Sebelum dipindahkan ke blok G, rata rata penghasilan mereka rp 7.112.500, setelah di Blok G hanya rp. 51.656.
Tapi, tetap saja Jokowi perlu diapresiasi karena visi dan orientasinya terhadap PKL bersifat positif.
Lalu bagaimana Anies Sandi?
Apa
yang dilakukan Anies di Tanah Abang adalah pikiran revolusioner.

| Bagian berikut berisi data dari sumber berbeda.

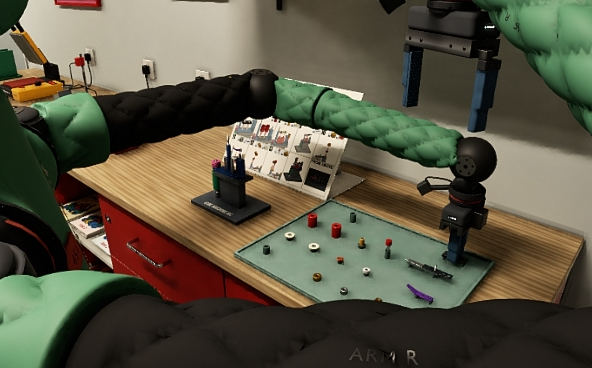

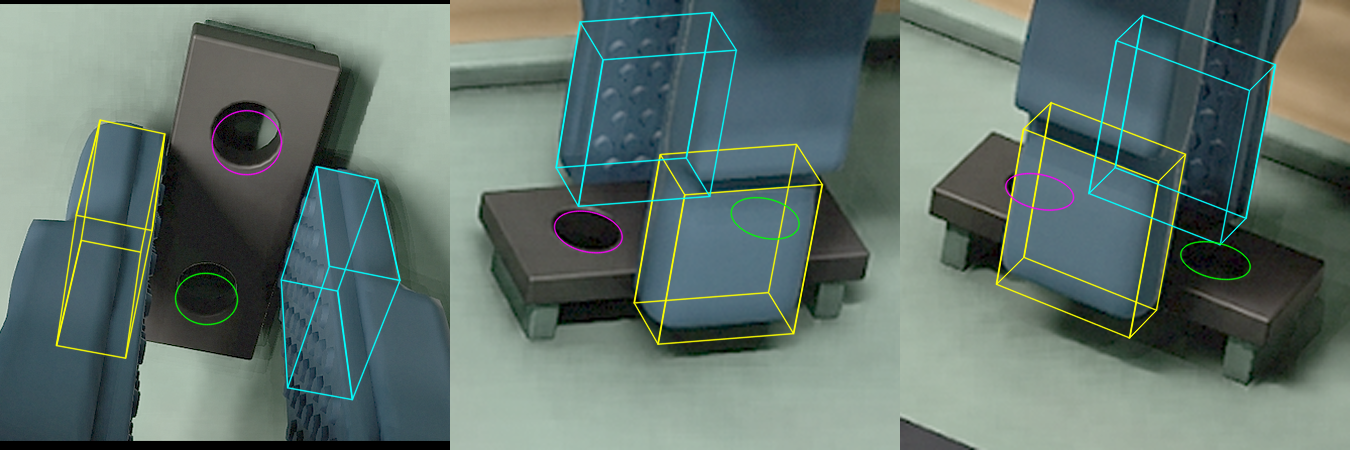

Pikiran ini merupakan kontra terhadap situasi di mana kaum pedagang
kecil merangkak2 mencari akses tempat usaha vs. situasi over supply
ruang usaha buat kaum kapitalis kaya.
Upaya
menambah ruang (space) bagi ratusan ribu PKL di Jakarta adalah rintisan
baru yang tentunya menuntut kerja keras. Kerja keras pertama adalah
bagaimana mengeluarkan kebijakan yang mengatur keseimbangan ruang usaha
bagi orang orang miskin kota vs kapitalis.
Kerja
keras kedua adalah bagaimana mengintegrasikan PKL dalam arsitektur
perkotaan. Sehingga PKL tidak mengganggu keindahan kota, bahkan PKL bisa
menjadi objek wisata. Kerja keras ke tiga adalah bagaimana mendorong
PKL sebagai "stepping stone" untuk mencetak wirausahan2 yang hebat ke
depan.
Kita perlu
mengapresiasi langkah Gubernur Jakarta ini. Ini adalah sebuah model
baru, yang mungkin dapat dikembangkan di banyak kawasan Jakarta, maupun
kota besar lainnya. Semoga berhasil. [***]
Penulis adalah Direktur Eksekutif Sabang Merauke Circle dan Stafsus Menteri Koperasi UMKM 1998/99)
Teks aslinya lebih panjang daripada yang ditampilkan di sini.